Labor Department Investigating Disputed SAG National Election
The Labor Department is investigating last year’s national election of the Screen Actors Guild to determine whether alleged ballot irregularities influenced the outcome of the vote, various sources said Wednesday.
Last week, five SAG members asked the Labor Department to intervene after the union’s elections committee in January scrapped the results of the November election of SAG President Melissa Gilbert and two other nationally elected officers.
In their petition to the Labor Department, SAG members argued that the elections committee lacked the authority to overturn the election and that they were biased toward Valerie Harper, who lost the presidential race to Gilbert by 1,588 votes out of about 28,000 votes cast.
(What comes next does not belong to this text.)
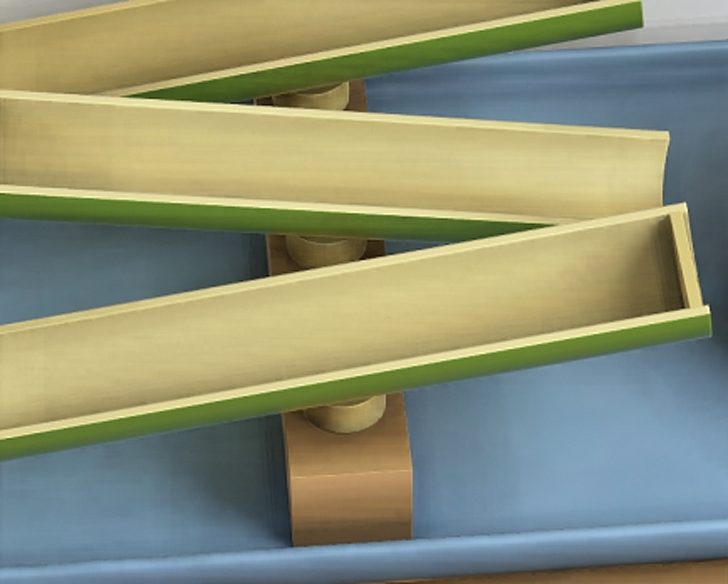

The elections committee voted to scrap the election results because New York members had two extra days to vote and the company that printed the East Coast ballots failed to include a signature line similar to ballots sent to members on the West Coast.
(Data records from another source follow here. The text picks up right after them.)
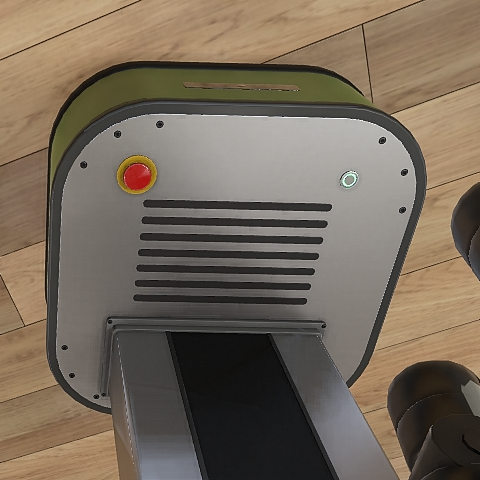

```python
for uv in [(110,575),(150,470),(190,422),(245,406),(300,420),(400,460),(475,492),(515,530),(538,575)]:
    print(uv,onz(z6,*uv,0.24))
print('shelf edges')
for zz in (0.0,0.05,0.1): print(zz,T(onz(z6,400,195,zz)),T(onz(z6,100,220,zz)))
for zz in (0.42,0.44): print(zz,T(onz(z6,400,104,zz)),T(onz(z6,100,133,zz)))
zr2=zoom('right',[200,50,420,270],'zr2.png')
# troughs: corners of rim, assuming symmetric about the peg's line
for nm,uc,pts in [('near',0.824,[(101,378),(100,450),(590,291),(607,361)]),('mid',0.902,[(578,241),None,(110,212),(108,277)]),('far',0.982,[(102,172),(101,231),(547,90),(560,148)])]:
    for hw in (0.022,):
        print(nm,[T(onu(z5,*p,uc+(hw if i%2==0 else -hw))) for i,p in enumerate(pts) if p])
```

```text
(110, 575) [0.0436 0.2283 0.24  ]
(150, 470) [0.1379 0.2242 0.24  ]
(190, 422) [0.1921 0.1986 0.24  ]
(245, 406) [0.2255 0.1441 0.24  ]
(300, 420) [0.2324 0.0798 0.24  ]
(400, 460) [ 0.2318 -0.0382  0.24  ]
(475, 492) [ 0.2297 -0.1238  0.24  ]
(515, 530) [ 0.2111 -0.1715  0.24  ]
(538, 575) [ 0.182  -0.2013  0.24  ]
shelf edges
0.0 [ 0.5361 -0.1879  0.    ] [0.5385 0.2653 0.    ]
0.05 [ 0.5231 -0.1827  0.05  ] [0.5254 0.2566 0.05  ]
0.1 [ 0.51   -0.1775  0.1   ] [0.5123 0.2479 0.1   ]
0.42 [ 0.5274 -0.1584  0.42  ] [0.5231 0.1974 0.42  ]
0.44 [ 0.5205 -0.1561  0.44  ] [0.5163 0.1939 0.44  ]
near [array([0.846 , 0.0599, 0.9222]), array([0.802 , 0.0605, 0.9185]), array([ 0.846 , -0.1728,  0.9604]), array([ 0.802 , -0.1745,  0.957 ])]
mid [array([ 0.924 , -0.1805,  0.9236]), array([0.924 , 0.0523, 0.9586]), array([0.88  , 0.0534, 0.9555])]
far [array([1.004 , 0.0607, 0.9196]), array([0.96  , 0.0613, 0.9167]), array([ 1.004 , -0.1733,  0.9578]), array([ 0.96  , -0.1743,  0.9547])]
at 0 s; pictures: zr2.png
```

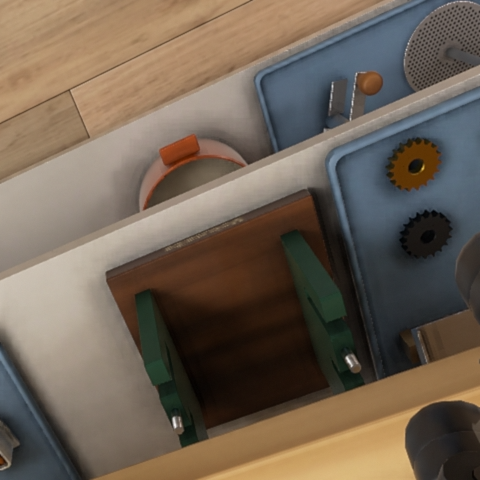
Although the five SAG members hoped their Labor Department petition would derail the new election, it will go as planned because the government’s investigation could last up to 60 days. Ballots will be mailed to SAG members Monday and are due by March 8, when the votes will be tabulated.
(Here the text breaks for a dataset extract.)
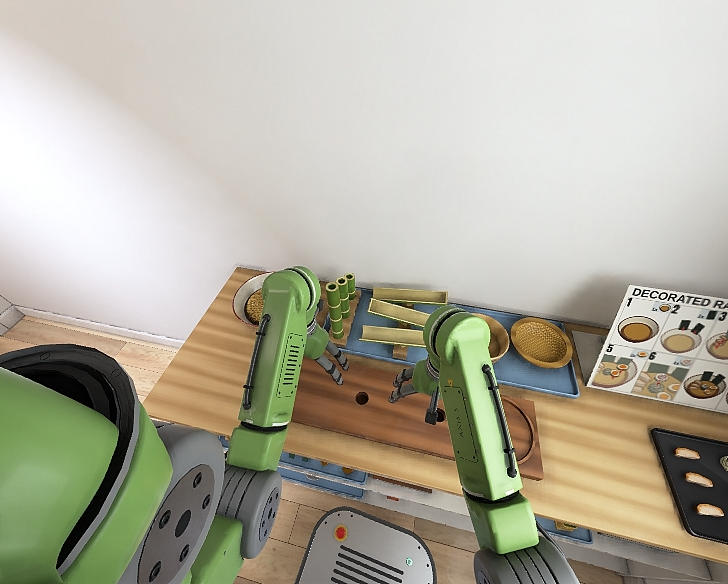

Harper issued a statement Wednesday saying the November election was “badly bungled” and that she was confident the Labor Department would protect union members’ “right to a fair and honest election.”
Amy Aquino, a SAG board member who is a Gilbert supporter, said some “Harper supporters took two benign procedural mishaps and they’re trying to turn these into violations.”
In the most extreme case, the government could call for a SAG election that would be supervised by the Labor Department.